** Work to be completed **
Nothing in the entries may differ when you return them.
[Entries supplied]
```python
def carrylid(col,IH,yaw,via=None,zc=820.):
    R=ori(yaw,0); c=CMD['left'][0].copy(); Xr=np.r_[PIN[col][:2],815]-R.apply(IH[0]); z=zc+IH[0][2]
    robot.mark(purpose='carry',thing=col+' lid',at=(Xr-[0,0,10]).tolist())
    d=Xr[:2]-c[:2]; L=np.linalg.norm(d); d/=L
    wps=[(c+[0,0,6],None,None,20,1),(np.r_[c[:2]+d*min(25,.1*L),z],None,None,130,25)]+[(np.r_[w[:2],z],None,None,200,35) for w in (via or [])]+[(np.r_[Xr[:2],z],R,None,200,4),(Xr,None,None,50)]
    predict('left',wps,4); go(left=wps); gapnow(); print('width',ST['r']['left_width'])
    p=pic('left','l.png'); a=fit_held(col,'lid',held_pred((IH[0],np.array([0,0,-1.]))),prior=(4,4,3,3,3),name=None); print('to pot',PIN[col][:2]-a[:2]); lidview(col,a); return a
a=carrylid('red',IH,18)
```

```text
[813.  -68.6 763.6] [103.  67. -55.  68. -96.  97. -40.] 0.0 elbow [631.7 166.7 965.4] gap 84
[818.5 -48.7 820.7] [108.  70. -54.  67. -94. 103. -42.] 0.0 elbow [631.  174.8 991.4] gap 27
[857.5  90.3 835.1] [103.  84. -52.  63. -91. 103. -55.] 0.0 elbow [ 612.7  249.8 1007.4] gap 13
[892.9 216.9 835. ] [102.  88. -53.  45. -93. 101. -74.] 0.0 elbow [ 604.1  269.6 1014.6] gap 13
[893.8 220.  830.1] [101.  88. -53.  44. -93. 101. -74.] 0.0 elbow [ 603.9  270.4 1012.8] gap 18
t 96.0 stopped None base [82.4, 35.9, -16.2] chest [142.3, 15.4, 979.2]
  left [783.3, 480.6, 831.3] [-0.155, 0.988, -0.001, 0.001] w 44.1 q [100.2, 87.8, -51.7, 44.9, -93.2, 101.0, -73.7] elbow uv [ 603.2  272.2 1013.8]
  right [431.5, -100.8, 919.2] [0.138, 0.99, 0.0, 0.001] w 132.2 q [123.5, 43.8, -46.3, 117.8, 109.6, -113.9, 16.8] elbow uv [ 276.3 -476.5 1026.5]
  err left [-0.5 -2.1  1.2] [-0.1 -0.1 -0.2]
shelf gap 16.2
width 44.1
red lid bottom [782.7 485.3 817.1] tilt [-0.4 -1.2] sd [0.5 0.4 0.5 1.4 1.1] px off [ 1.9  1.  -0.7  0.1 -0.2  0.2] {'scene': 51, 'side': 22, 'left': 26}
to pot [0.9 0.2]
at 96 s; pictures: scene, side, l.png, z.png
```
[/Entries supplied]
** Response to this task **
```python
def carrylid(col,IH,yaw,via=None,zc=820.):
    R=ori(yaw,0); c=CMD['left'][0].copy(); Xr=np.r_[PIN[col][:2],815]-R.apply(IH[0]); z=zc+IH[0][2]
    robot.mark(purpose='carry',thing=col+' lid',at=(Xr-[0,0,10]).tolist())
    d=Xr[:2]-c[:2]; L=np.linalg.norm(d); d/=L
    wps=[(c+[0,0,6],None,None,20,1),(np.r_[c[:2]+d*min(25,.1*L),z],None,None,130,25)]+[(np.r_[w[:2],z],None,None,200,35) for w in (via or [])]+[(np.r_[Xr[:2],z],R,None,200,4),(Xr,None,None,50)]
    predict('left',wps,4); go(left=wps); gapnow(); print('width',ST['r']['left_width'])
    p=pic('left','l.png'); a=fit_held(col,'lid',held_pred((IH[0],np.array([0,0,-1.]))),prior=(4,4,3,3,3),name=None); print('to pot',PIN[col][:2]-a[:2]); lidview(col,a); return a
a=carrylid('red',IH,18)
```

```text
[813.  -68.6 763.6] [103.  67. -55.  68. -96.  97. -40.] 0.0 elbow [631.7 166.7 965.4] gap 84
[818.5 -48.7 820.7] [108.  70. -54.  67. -94. 103. -42.] 0.0 elbow [631.  174.8 991.4] gap 27
[857.5  90.3 835.1] [103.  84. -52.  63. -91. 103. -55.] 0.0 elbow [ 612.7  249.8 1007.4] gap 13
[892.9 216.9 835. ] [102.  88. -53.  45. -93. 101. -74.] 0.0 elbow [ 604.1  269.6 1014.6] gap 13
[893.8 220.  830.1] [101.  88. -53.  44. -93. 101. -74.] 0.0 elbow [ 603.9  270.4 1012.8] gap 18
t 96.0 stopped None base [82.4, 35.9, -16.2] chest [142.3, 15.4, 979.2]
  left [783.3, 480.6, 831.3] [-0.155, 0.988, -0.001, 0.001] w 44.1 q [100.2, 87.8, -51.7, 44.9, -93.2, 101.0, -73.7] elbow uv [ 603.2  272.2 1013.8]
  right [431.5, -100.8, 919.2] [0.138, 0.99, 0.0, 0.001] w 132.2 q [123.5, 43.8, -46.3, 117.8, 109.6, -113.9, 16.8] elbow uv [ 276.3 -476.5 1026.5]
  err left [-0.5 -2.1  1.2] [-0.1 -0.1 -0.2]
shelf gap 16.2
width 44.1
red lid bottom [782.7 485.3 817.1] tilt [-0.4 -1.2] sd [0.5 0.4 0.5 1.4 1.1] px off [ 1.9  1.  -0.7  0.1 -0.2  0.2] {'scene': 51, 'side': 22, 'left': 26}
to pot [0.9 0.2]
at 96 s; pictures: scene, side, l.png, z.png
```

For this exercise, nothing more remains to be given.